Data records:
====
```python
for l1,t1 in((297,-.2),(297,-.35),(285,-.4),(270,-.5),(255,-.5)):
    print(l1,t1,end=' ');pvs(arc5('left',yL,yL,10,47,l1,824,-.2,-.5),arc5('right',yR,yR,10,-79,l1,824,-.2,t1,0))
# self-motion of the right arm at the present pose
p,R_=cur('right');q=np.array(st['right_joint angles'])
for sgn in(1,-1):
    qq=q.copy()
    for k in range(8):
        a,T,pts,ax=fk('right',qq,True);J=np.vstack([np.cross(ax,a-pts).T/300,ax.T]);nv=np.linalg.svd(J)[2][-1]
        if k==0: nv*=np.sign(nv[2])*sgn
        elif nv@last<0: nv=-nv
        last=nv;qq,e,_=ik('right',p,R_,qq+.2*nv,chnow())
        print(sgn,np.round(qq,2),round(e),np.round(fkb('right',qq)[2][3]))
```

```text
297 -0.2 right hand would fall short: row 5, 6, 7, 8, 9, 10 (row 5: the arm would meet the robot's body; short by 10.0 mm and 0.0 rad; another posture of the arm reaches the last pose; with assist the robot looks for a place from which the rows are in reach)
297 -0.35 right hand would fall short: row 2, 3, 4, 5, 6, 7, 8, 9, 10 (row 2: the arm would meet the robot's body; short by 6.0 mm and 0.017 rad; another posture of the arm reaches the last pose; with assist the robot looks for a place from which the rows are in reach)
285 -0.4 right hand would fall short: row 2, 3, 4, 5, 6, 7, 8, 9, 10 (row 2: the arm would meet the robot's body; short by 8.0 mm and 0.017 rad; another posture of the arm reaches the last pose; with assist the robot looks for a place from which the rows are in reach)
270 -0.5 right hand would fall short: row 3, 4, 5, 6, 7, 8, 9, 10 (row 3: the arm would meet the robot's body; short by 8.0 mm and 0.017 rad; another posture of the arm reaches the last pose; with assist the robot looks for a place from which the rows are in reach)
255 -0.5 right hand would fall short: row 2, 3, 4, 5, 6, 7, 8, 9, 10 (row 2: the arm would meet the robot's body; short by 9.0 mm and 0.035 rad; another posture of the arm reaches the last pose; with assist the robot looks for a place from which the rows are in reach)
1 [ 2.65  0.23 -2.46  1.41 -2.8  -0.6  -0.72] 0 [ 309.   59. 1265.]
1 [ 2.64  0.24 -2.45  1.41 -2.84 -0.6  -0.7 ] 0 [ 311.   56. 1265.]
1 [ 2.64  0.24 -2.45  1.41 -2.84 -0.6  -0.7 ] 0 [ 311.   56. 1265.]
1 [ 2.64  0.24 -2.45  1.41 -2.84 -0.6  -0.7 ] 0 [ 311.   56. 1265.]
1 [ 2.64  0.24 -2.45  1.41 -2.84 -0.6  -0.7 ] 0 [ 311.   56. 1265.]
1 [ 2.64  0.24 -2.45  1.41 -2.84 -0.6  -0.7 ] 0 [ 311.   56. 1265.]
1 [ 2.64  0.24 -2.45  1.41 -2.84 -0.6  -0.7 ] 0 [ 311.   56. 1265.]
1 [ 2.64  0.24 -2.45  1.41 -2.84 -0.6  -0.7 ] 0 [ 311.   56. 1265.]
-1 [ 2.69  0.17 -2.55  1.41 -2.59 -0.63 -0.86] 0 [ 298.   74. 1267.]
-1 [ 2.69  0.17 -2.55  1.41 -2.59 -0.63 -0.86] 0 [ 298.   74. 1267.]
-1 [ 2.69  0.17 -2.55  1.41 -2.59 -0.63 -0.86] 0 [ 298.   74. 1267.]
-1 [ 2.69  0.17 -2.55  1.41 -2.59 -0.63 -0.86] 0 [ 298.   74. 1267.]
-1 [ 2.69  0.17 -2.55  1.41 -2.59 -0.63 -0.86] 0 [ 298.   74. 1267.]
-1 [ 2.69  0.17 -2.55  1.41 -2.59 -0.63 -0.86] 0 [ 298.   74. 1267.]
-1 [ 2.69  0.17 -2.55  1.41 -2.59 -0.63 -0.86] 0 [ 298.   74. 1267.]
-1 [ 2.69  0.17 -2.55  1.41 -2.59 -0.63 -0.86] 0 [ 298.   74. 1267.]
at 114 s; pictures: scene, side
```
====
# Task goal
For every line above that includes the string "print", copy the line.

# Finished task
    print(l1,t1,end=' ');pvs(arc5('left',yL,yL,10,47,l1,824,-.2,-.5),arc5('right',yR,yR,10,-79,l1,824,-.2,t1,0))
        print(sgn,np.round(qq,2),round(e),np.round(fkb('right',qq)[2][3]))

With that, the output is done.